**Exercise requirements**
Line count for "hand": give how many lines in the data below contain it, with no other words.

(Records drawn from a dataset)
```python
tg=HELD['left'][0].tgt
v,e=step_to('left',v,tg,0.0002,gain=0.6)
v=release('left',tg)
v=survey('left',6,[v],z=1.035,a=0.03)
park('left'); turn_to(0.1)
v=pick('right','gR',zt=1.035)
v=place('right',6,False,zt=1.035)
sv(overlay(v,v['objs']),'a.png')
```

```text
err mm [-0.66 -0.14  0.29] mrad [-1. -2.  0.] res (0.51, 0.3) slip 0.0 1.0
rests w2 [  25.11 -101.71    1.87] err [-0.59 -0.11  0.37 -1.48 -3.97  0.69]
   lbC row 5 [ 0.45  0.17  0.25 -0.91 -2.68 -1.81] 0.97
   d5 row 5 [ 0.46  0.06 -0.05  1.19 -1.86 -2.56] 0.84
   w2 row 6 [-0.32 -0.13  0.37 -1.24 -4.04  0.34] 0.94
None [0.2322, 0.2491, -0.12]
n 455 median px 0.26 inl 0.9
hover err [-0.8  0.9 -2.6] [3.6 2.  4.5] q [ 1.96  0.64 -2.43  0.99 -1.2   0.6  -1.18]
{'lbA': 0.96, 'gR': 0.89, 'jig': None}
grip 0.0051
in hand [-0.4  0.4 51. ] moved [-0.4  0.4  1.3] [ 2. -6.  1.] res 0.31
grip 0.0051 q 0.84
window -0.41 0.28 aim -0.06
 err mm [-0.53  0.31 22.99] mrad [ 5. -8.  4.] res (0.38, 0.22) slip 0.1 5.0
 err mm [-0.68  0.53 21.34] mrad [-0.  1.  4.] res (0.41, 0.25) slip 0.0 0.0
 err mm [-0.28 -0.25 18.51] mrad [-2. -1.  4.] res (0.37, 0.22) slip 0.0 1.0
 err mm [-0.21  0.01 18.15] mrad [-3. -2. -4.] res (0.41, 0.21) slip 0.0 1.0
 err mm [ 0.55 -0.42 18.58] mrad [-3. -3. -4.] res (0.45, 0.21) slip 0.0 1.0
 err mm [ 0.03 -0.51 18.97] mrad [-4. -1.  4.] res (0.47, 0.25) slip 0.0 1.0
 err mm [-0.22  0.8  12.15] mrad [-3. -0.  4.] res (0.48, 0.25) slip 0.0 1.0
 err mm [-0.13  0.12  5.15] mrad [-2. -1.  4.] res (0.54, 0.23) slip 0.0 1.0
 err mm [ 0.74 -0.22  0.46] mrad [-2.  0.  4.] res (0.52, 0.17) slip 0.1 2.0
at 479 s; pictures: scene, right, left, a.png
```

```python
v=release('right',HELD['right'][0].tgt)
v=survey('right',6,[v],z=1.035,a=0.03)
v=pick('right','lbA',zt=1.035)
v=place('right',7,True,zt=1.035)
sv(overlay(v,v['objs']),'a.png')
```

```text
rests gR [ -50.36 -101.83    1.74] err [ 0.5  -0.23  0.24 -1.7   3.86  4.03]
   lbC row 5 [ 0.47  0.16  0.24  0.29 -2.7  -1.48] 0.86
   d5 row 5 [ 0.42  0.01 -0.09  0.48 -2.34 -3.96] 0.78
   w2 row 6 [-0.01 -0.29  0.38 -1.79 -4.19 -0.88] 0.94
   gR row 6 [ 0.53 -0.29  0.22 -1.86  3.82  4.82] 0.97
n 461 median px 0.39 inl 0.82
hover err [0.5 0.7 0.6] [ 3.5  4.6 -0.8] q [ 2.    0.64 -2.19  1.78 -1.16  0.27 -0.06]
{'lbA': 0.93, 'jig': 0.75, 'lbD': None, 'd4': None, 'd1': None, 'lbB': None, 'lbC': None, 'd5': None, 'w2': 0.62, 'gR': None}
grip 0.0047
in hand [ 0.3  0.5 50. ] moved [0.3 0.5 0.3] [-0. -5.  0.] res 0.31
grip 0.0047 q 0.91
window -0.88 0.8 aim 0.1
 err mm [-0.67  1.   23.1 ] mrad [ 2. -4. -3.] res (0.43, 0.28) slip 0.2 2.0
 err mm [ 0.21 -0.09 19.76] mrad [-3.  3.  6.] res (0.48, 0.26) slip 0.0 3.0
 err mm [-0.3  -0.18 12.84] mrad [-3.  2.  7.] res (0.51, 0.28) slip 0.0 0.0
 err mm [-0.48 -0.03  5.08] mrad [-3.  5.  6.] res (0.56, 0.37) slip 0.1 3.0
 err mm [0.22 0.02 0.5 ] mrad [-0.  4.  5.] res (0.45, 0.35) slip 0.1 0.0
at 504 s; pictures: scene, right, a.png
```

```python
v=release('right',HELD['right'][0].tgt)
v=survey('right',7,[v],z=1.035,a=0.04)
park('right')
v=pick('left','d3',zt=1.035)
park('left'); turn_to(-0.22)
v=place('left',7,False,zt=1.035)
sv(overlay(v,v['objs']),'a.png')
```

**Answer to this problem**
2